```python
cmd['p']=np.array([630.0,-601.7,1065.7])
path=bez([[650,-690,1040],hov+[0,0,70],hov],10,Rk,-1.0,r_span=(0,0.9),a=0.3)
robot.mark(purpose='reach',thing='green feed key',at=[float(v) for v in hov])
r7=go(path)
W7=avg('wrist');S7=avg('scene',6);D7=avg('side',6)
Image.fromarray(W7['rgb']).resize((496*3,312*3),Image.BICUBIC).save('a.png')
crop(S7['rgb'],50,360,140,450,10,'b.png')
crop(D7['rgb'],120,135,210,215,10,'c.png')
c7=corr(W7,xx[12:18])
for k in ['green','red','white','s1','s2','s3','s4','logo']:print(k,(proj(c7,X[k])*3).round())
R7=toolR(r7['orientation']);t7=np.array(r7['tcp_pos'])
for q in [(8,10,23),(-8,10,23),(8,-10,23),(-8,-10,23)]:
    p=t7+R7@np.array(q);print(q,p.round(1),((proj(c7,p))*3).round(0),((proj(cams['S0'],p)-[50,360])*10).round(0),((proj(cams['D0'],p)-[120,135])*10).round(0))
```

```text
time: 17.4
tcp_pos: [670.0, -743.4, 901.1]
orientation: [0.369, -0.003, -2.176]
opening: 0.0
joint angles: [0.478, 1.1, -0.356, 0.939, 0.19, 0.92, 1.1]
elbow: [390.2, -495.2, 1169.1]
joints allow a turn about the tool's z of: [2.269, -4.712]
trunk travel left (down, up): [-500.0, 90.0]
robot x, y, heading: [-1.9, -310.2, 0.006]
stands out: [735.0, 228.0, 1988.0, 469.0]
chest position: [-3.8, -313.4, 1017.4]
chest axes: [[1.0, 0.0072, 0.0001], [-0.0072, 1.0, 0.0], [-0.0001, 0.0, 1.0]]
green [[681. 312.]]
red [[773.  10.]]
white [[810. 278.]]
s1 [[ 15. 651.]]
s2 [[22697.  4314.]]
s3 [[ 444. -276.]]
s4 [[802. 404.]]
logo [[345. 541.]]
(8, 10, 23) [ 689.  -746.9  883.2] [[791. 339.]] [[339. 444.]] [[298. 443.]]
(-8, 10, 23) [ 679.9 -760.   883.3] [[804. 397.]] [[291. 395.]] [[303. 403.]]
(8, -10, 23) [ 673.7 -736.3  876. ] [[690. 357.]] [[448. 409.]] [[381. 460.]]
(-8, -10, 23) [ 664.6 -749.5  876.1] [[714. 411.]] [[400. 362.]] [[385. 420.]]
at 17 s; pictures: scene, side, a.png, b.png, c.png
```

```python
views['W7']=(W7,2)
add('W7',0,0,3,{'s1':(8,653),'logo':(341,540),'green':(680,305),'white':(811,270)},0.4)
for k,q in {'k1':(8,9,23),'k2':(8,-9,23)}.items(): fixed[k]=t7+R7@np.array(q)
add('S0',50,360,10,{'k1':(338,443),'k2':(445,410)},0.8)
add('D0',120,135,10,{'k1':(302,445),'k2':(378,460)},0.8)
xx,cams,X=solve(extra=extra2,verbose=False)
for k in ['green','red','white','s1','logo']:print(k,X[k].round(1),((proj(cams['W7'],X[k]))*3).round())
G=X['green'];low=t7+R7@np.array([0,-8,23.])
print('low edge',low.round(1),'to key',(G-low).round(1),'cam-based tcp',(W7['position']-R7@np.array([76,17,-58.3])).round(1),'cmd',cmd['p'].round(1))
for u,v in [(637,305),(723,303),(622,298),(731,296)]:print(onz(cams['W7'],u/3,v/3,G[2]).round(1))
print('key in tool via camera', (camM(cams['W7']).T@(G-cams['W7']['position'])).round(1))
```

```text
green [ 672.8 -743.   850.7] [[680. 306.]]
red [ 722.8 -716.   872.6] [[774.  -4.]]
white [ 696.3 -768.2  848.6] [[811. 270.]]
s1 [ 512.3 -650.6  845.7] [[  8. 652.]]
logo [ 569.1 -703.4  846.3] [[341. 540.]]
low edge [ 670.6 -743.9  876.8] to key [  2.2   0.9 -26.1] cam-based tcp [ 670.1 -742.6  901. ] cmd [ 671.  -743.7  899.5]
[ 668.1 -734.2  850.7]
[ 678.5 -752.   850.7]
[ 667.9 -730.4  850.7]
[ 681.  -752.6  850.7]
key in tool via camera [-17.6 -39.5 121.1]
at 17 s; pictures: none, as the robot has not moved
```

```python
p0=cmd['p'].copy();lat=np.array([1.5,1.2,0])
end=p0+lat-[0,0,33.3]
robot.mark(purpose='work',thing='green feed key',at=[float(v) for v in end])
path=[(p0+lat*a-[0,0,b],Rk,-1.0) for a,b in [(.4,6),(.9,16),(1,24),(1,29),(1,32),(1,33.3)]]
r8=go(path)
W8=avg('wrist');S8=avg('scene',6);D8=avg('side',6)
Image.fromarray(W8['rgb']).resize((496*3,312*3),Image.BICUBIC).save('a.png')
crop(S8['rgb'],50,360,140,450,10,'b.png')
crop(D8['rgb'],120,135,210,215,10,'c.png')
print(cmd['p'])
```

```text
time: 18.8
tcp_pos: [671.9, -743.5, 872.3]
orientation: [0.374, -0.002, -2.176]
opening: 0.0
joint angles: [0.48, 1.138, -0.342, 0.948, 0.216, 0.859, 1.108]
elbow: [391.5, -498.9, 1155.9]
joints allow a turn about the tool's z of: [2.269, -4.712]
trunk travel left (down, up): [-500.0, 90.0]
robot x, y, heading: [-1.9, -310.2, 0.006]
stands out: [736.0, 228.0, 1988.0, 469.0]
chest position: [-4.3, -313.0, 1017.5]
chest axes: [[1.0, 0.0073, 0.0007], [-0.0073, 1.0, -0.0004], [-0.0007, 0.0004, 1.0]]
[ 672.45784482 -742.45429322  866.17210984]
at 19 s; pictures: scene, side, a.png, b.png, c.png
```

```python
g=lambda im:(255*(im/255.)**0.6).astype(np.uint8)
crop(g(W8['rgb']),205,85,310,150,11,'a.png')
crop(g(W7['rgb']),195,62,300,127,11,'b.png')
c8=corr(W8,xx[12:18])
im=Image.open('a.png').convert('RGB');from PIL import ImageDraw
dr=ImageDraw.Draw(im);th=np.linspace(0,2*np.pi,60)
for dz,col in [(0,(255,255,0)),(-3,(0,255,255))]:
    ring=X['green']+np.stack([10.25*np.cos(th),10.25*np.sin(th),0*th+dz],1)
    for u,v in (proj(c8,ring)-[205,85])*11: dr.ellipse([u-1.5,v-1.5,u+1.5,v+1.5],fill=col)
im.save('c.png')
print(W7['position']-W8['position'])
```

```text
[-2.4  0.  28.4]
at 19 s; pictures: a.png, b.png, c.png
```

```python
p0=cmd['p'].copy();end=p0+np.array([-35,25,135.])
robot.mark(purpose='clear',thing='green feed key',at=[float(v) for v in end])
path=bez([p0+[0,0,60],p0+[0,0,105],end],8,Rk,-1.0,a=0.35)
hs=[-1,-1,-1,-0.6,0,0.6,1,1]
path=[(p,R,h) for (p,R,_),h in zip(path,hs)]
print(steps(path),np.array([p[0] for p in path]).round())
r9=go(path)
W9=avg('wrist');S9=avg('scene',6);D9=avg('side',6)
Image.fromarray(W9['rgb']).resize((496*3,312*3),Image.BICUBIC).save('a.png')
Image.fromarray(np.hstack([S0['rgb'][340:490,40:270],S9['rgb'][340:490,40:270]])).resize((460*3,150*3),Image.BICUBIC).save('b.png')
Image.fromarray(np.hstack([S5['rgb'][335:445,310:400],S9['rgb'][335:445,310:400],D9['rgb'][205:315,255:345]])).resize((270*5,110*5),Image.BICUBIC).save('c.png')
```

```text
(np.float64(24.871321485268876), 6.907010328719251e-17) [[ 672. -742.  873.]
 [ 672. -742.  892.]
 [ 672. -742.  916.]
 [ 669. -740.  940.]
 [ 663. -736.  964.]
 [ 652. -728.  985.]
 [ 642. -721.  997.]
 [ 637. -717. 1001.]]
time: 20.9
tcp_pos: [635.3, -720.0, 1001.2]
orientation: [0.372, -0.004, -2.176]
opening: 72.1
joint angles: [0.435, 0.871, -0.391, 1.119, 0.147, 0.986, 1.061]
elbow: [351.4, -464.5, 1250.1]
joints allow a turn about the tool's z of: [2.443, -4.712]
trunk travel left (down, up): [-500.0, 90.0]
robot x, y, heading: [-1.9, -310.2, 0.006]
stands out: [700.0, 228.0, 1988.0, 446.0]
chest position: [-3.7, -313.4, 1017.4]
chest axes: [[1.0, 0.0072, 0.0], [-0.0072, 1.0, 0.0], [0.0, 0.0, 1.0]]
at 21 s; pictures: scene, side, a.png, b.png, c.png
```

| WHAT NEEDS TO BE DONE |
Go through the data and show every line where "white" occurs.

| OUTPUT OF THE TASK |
for k in ['green','red','white','s1','s2','s3','s4','logo']:print(k,(proj(c7,X[k])*3).round())
white [[810. 278.]]
add('W7',0,0,3,{'s1':(8,653),'logo':(341,540),'green':(680,305),'white':(811,270)},0.4)
for k in ['green','red','white','s1','logo']:print(k,X[k].round(1),((proj(cams['W7'],X[k]))*3).round())
white [ 696.3 -768.2  848.6] [[811. 270.]]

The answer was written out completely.